This will be the last time that I refer to the crappiness of April, but as the past few weeks have gone by and I've not been able to do the training that I originally envisioned for myself in April, I have felt somewhat dispirited. I know, life happens - I got sick, we moved, I've lacked motivation and/or have had other priorities. I expected that, by this point in April, I would have cranked up the mileage and would be looking at two fairly easy weeks before Wildflower on May 5. Instead, I had 3 sloth-like weeks and fitting in workouts felt like a burden. So, now, when I should back off on training, I'm finally getting back into the swing of things.
Fortunately, this weekend, I really enjoyed the 6 hours that I put into swimming, biking and running and remembered why I like training. It can be fun, but most of these were hours on my own, I spent them kind of lost in my own thoughts as I enjoyed the fact that I was not grading, emailing, planning classes, writing my annual self-evaluation, or dealing with house stuff. Yes, training this weekend functioned as hours of self-indulgence and a mental health break from random stressors. Maybe that's just what I needed because I'm finally looking forward to Wildflower in two weeks!
Talk about an attitude shift - even Thursday night, I found myself wanting to spend the weekend napping.
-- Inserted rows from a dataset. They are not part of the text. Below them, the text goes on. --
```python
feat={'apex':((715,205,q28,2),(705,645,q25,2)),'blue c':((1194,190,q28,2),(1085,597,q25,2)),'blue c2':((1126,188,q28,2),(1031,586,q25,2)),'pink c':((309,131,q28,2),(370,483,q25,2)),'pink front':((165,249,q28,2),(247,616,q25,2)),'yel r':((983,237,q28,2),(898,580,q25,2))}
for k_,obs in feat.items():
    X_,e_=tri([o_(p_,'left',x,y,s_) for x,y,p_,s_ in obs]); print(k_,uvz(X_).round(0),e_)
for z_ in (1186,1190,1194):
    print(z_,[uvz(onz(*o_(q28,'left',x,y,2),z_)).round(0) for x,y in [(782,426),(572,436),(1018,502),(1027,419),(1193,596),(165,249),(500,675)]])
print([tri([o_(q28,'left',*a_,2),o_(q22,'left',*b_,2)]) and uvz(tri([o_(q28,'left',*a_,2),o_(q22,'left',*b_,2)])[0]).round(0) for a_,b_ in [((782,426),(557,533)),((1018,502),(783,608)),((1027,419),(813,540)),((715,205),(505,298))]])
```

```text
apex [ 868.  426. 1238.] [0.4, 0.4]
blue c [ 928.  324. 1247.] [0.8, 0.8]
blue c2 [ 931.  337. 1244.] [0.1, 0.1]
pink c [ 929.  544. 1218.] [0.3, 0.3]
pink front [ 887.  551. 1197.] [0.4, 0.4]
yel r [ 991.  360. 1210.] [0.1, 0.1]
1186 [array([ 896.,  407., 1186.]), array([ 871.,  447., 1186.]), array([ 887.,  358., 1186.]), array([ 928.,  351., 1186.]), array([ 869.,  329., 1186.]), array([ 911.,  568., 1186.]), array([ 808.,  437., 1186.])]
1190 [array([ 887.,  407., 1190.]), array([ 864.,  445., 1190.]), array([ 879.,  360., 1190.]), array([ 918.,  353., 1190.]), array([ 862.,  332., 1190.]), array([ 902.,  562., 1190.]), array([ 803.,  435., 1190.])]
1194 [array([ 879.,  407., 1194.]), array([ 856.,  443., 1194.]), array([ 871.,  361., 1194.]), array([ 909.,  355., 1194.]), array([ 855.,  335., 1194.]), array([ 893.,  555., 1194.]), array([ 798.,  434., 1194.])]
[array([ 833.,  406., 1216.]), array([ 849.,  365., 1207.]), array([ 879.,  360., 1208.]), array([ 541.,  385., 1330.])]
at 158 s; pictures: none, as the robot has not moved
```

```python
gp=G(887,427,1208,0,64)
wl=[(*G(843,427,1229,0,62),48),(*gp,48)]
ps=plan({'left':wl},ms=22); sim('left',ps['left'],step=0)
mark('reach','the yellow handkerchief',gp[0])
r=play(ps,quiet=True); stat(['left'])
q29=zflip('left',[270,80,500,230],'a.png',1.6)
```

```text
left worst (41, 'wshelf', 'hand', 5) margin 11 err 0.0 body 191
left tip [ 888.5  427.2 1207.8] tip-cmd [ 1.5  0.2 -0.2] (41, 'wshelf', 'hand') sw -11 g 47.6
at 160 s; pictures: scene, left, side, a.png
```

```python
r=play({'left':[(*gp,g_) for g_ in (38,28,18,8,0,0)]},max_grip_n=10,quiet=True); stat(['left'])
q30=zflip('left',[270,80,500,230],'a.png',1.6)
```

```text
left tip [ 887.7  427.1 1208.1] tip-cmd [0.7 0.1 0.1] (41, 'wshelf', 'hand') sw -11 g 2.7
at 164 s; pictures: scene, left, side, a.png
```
Friday, however, I decided that I really needed to re-introduce myself to my bike. While March was a pretty good month in terms of time in the saddle, I hadn't been on my bike at all in April. That changed on Friday when I squeezed in a 2 hour brick (90 min. ride/30 min run) before I had to spend my evening chaperoning prom. All I wanted to do after getting all hot and sweaty was spend my evening on the sofa with a cold IPA, but I managed to pull myself together enough for prom. As much as I hated having to spend the evening working (and not just working but having to wear nice clothes and heels - definitely my idea of hell for a Friday night), I was SO happy that I had carved in time to train. Today, I spent another few hours riding and running and thinking, and I really appreciated that time.
I'm not great at balancing every aspect of my life that I consider important - there are times when one piece or another starts to slide. And sometimes just keeps sliding. However, I do love these moments when I can get out there for an hour or two, forget all of the other pressing business and just focus on the curve of the road, hauling up another hill, putting one foot in front of the other. These are the moments that remind me how lucky I am!